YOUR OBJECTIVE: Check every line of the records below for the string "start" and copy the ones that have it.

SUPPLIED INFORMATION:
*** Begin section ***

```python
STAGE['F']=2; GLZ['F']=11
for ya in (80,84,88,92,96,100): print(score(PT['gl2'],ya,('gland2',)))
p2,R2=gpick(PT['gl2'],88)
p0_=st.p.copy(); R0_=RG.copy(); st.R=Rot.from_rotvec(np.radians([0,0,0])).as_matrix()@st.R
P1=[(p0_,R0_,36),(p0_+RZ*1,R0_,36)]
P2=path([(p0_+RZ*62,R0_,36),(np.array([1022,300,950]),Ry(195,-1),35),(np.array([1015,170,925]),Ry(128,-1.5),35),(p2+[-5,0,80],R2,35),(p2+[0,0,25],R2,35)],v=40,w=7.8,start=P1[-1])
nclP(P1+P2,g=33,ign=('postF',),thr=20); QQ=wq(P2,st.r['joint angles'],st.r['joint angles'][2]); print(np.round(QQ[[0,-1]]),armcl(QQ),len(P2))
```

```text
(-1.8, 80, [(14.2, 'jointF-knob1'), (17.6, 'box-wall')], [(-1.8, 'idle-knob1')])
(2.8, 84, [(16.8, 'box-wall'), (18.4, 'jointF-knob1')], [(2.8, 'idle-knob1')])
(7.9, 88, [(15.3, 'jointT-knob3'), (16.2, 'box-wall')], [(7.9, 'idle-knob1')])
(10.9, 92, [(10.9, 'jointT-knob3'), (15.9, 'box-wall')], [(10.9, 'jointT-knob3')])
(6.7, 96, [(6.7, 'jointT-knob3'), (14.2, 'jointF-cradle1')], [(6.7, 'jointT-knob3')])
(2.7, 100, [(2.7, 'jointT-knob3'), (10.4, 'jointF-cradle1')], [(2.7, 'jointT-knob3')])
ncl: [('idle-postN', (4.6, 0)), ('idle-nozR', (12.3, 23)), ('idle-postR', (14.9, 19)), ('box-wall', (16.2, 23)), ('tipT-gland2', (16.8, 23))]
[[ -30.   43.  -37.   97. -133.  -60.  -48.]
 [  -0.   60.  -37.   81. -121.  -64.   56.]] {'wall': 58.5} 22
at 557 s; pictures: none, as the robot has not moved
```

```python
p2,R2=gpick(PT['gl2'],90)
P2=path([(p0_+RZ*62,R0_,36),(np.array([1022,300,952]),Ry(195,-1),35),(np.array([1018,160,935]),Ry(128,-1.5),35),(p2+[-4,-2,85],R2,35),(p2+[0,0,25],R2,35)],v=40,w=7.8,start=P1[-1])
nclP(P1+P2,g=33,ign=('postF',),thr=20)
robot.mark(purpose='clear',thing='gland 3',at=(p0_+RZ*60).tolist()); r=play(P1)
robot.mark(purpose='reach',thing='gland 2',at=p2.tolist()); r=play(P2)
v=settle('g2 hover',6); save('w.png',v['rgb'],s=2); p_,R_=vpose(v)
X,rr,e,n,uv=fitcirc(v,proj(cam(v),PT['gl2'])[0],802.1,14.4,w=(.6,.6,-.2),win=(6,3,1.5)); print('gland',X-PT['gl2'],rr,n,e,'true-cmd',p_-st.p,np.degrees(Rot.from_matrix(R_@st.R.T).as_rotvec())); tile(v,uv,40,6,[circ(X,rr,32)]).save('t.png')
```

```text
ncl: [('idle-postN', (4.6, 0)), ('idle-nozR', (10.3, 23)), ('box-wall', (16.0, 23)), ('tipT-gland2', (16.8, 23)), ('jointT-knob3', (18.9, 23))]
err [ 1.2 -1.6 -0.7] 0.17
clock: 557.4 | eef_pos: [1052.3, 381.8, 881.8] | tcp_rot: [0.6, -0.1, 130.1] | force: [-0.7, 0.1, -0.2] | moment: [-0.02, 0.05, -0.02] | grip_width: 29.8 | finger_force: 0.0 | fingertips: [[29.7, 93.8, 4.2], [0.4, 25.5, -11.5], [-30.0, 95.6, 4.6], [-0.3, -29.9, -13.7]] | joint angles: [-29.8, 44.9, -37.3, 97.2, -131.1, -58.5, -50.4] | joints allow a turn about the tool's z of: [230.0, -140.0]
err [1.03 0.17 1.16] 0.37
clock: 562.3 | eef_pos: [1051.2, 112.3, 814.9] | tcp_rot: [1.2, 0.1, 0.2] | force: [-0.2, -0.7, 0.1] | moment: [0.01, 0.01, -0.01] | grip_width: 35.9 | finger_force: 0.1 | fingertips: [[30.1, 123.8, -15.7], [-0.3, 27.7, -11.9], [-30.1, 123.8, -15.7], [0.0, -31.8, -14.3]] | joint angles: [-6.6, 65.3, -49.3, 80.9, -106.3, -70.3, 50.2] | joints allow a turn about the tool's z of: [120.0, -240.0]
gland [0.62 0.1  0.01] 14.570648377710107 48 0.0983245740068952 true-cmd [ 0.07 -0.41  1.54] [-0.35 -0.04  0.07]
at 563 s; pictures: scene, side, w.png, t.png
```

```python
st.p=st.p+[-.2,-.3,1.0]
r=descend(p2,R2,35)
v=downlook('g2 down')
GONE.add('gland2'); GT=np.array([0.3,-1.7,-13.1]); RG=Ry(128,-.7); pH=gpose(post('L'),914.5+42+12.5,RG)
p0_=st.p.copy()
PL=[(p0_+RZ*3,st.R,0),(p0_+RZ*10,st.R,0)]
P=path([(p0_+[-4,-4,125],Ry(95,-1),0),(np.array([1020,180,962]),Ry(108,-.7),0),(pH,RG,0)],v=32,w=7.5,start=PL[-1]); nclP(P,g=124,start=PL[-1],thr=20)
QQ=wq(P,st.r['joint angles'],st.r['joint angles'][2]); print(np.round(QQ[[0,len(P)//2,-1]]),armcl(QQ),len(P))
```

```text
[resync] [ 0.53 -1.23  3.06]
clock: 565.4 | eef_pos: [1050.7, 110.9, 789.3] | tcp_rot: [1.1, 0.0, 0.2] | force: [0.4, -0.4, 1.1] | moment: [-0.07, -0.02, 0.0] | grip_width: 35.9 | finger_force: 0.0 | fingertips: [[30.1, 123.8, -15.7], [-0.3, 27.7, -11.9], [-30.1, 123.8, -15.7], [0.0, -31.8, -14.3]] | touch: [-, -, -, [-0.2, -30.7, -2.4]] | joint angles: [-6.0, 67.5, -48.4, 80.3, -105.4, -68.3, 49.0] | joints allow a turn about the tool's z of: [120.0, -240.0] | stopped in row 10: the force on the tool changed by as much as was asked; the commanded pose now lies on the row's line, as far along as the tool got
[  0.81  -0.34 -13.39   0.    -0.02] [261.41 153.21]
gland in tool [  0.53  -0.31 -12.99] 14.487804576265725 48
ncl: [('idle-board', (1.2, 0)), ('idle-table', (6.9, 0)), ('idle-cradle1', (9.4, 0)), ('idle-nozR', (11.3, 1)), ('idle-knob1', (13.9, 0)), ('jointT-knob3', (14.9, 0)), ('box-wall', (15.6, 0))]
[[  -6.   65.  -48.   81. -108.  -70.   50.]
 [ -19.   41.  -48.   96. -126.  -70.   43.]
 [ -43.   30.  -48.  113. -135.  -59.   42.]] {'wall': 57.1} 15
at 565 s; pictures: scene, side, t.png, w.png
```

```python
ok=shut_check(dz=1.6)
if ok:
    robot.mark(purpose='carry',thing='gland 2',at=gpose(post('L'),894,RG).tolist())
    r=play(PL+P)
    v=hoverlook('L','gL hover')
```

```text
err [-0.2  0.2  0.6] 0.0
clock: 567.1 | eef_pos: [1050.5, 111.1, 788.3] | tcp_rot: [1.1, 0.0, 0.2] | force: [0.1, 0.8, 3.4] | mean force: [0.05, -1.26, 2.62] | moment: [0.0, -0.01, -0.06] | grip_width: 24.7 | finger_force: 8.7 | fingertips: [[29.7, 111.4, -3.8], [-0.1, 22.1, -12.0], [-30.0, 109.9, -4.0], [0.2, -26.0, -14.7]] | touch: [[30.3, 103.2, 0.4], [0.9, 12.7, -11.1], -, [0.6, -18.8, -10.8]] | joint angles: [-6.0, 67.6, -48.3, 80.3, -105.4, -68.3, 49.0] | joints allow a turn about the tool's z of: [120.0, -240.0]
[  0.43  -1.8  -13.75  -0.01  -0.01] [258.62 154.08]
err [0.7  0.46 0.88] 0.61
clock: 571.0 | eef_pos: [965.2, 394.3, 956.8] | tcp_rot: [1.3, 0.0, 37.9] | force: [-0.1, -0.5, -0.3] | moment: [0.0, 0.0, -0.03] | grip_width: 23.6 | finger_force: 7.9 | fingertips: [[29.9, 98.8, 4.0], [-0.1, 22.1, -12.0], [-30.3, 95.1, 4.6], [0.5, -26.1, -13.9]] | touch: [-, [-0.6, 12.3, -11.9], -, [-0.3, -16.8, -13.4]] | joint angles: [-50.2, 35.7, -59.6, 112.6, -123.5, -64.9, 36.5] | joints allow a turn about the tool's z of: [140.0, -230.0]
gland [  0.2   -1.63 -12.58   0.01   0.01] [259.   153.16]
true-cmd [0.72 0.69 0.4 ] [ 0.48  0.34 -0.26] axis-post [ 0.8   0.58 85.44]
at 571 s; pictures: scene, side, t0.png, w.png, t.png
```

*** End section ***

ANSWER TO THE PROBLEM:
P2=path([(p0_+RZ*62,R0_,36),(np.array([1022,300,950]),Ry(195,-1),35),(np.array([1015,170,925]),Ry(128,-1.5),35),(p2+[-5,0,80],R2,35),(p2+[0,0,25],R2,35)],v=40,w=7.8,start=P1[-1])
P2=path([(p0_+RZ*62,R0_,36),(np.array([1022,300,952]),Ry(195,-1),35),(np.array([1018,160,935]),Ry(128,-1.5),35),(p2+[-4,-2,85],R2,35),(p2+[0,0,25],R2,35)],v=40,w=7.8,start=P1[-1])
P=path([(p0_+[-4,-4,125],Ry(95,-1),0),(np.array([1020,180,962]),Ry(108,-.7),0),(pH,RG,0)],v=32,w=7.5,start=PL[-1]); nclP(P,g=124,start=PL[-1],thr=20)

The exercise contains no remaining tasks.